A FIGHT for the ages and probably the fight of 2024 went the way of Ruadhan Farrell as he claimed the BUI Celtic super-bantamweight title at the expense of fellow North Belfast man Connor Kerr at the Ulster Hall by way of a 78-75 decision.

It was a compelling battle that could have gone either way with every round brilliantly competitive, but perhaps Farrell did just do enough to shade this war that culminated in a standing ovation for both.

Farrell, the taller and longer of the two, made a busier start as Kerr seemed content to set traps and try to counter.

'King Con' seemed to up it a little to start the second and Farrell was happy to engage as this fight caught fire.

It was thrilling stuff as Kerr switched stances, the action ebbing and flowing at a breathless pace, both digging in. You felt something had to give as the fight moved into the second half as it was poised on a knife-edge. 

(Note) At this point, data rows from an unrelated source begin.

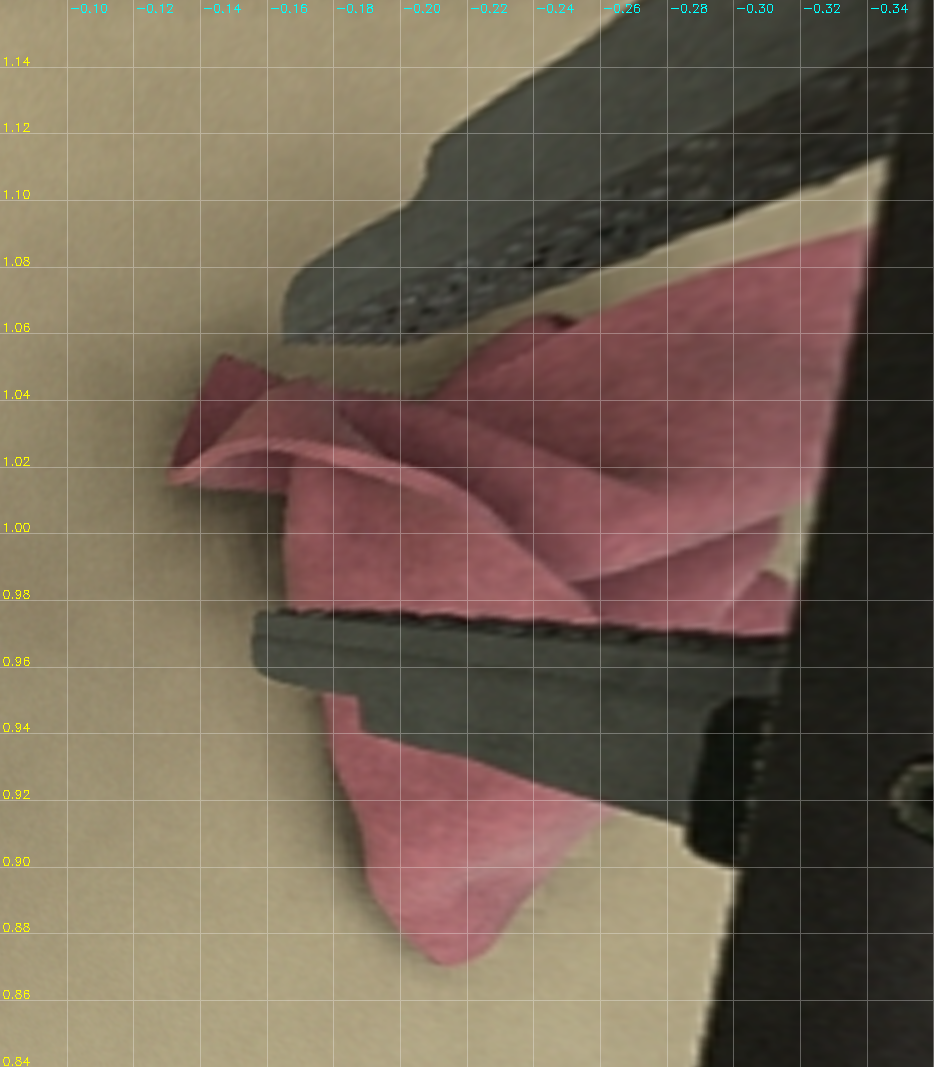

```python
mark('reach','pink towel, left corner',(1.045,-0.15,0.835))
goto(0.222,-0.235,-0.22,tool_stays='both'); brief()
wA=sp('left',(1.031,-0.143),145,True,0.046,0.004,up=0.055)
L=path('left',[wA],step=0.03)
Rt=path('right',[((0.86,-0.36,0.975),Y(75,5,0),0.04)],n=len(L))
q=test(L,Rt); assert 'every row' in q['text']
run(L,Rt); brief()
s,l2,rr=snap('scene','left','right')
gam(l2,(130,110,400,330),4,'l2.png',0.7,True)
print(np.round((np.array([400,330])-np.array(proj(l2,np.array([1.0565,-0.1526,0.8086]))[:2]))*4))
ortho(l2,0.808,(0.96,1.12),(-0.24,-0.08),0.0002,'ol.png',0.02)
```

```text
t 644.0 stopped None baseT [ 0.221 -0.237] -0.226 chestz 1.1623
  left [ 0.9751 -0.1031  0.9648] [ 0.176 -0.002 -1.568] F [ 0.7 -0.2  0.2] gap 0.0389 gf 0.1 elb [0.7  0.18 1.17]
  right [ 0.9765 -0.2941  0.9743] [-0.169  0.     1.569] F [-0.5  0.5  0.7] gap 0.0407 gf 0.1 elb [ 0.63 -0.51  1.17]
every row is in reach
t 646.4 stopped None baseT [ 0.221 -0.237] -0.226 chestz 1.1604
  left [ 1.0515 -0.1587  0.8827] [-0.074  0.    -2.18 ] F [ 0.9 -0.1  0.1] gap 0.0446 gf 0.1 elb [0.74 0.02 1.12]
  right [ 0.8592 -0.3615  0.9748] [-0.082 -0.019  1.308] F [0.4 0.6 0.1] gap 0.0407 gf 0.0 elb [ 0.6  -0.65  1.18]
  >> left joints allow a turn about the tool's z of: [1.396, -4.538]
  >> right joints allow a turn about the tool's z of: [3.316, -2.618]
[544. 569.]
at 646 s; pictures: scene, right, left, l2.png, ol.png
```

The sixth was a microcosm of the fight as initially, Kerr was forcing it and Farrell looked in a bit of bother, only to retaliate with the body shot that stung Kerr.

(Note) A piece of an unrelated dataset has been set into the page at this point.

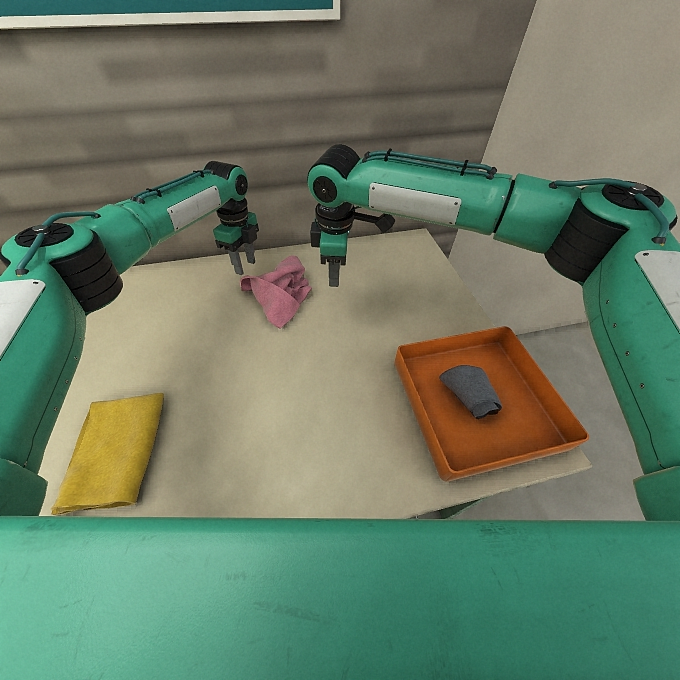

It would come down to which of the two had more in the tank and oil lights were certainly flickering as it moved into the final round and they expended every last ounce they had, going to war until referee David Irving had to step in with the din of the crowd drowning out the final bell.

It was a nervous wait for the outcome, but Farrell sunk to his knees in jubilation at getting the verdict in a fight of the year contender.

Farrell and Kerr do battle

Farrell and Kerr do battle

"I've been doubted throughout my whole career that I would win a professional title, but I'm here now as BUI Celtic champion," said an emotional Farrell after.

"I said I would dedicate this to my cousin who I lost to cancer in December and my aunt who died and I wanted to do them proud, so I wasn't going to be denied and would leave here as a champion."

In one of the most bizarre fights you'll see, Owen O'Neill took a 40-35 points win over Belfast-based Slovakian Edgar Kemsky.

O'Neill showed up to fight but Kemsky from the off was clowning and postering, drawing a stern warning and eventually a point off from referee Eamonn Magill.

He was also getting the hairdryer treatment from his corner but to no avail as his erratic behaviour continued, but then at times he stood and fought. It had to be seen to be believed. A frustrated and clearly angry O'Neill took the win in what was a farce not of his making.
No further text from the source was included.